En se reportant à cette époque, on explique le choix premier de M. Tardy de Montravel, qui ne cherchait qu’un point facile à défendre et un port sûr ; deux conditions admirablement remplies par le site de Nouméa. Que l’on imagine, en effet, une longue presqu’île montueuse : son extrémité profondément échancrée contourne une baie dont l’ouverture est en grande partie fermée par une île allongée : l’île Nou, ou du Bouzet. Dans ce port les navires sont complétement à l’abri, les blockaus placés à l’extrémité de la presqu’île ne sauraient être entourés par des ennemis venant de l’intérieur, ni même surpris, car quelques sentinelles sur les hauteurs dominent la presqu’île. Au début, c’était donc le meilleur point stratégique que l’on pût trouver dans l’île et cela n’avait point échappé au génie d’un Anglais, dont j’aurai encore l’occasion de parler, le capitaine Paddon, qui longtemps avant notre arrivée avait des établissements en Nouvelle-Calédonie, où il était pour ainsi dire souverain ; or il occupait déjà cette position lorsqu’elle attira l’attention de M. Tardy de Montravel, seulement la station Paddon était sur l’île Nou, qui ferme le port et non à l’extrémité de la presqu’île (voy. t. III, p. 132).

Quoi qu’il en soit, cette heureuse et forte situation stratégique épargna peut-être dans le principe beaucoup de sang ; l’audace des naturels était grande alors ; si grande que maintes fois, ils osèrent pousser leurs attaques jusqu’au milieu de la ville naissante ; ils massacrèrent un jour le gardien du sémaphore qui domine la ville de Nouméa.

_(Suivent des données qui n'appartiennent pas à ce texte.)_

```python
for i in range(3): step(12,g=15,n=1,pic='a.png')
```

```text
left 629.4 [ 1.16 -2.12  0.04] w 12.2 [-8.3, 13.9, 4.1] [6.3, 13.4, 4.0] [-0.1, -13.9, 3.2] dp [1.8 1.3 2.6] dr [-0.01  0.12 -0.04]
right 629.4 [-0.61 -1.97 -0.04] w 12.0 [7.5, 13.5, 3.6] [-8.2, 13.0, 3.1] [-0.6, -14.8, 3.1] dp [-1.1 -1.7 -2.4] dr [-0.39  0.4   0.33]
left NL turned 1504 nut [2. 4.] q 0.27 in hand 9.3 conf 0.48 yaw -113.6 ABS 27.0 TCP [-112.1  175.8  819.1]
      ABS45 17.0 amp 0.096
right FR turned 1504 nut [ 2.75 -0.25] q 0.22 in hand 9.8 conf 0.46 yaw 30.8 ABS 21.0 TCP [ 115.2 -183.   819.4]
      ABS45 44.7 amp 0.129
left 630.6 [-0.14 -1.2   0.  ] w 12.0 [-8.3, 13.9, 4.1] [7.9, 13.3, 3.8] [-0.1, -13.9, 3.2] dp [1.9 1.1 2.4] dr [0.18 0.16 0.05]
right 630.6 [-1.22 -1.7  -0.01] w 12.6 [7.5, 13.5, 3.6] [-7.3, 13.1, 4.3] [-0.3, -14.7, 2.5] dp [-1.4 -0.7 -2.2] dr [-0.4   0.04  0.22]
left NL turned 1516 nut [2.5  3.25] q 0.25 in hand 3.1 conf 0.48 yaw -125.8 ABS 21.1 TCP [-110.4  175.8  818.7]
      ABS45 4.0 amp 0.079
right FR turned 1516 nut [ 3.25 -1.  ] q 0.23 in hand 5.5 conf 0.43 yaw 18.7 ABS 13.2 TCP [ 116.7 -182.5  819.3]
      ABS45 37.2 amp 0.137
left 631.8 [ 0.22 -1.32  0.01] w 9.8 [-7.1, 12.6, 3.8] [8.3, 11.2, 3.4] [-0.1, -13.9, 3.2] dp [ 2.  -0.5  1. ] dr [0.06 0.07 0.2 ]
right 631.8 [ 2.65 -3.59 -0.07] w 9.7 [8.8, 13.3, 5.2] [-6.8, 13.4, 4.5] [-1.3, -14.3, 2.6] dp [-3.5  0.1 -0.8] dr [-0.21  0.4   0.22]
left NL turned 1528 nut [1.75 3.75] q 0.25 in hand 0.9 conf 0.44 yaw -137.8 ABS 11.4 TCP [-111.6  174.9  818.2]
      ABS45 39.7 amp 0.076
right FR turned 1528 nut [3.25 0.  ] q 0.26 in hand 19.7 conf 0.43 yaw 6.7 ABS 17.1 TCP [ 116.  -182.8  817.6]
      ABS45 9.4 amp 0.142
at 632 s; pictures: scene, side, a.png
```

Peu à peu, cependant, on ne tarda pas, comme je l’ai dit déjà, à pacifier les Kanaks ; dès lors les raisons, qui avaient fait choisir cet emplacement éraient en grande partie sans valeur, mais des installations considérables avaient déjà été faites ; on ne songea même pas alors à transporter la capitale dans un lieu plus convenable. Cependant une ville d’agriculture, de commerce, n’a pas les mêmes besoins qu’un fort, ou du moins ne les a pas au même degré ; de plus, en première ligne, elle doit avoir d’abondantes sources d’eau fraîche, ce qui manque entièrement dans la presqu’île de Nouméa, où, à part l’aiguade de l’île Nou, le ruisseau le plus voisin est au Pont des Français, à dix kilomètres.

Qui pourrait croire que dans une île comme la Nouvelle-Calédonie, l’un des pays du monde les mieux arrosés, on ait choisi pour capitale une ville où la seule eau potable soit à peu près exclusivement celle que l’on recueille lorsqu’il pleut. Les toitures sont les surfaces qui servent à colliger les eaux pluviales ; aussi le pigeon domestique est-il sévèrement interdit ; sur certains points il y a des puits ; mais les eaux y sont ordinairement chargées de sels ; lorsqu’il n’a pas plu depuis un mois et moins, on boit de l’eau remplie de larves de moustiques, que l’on voit s’agiter et se mouvoir dans tous les sens au milieu du fluide ; et supplice d’un autre genre ! sous ce soleil brûlant où de larges, de fréquentes ablutions sont de nécessité hygiénique, on est forcé de n’en jouir qu’à la manière de l’avare le plus parcimonieux.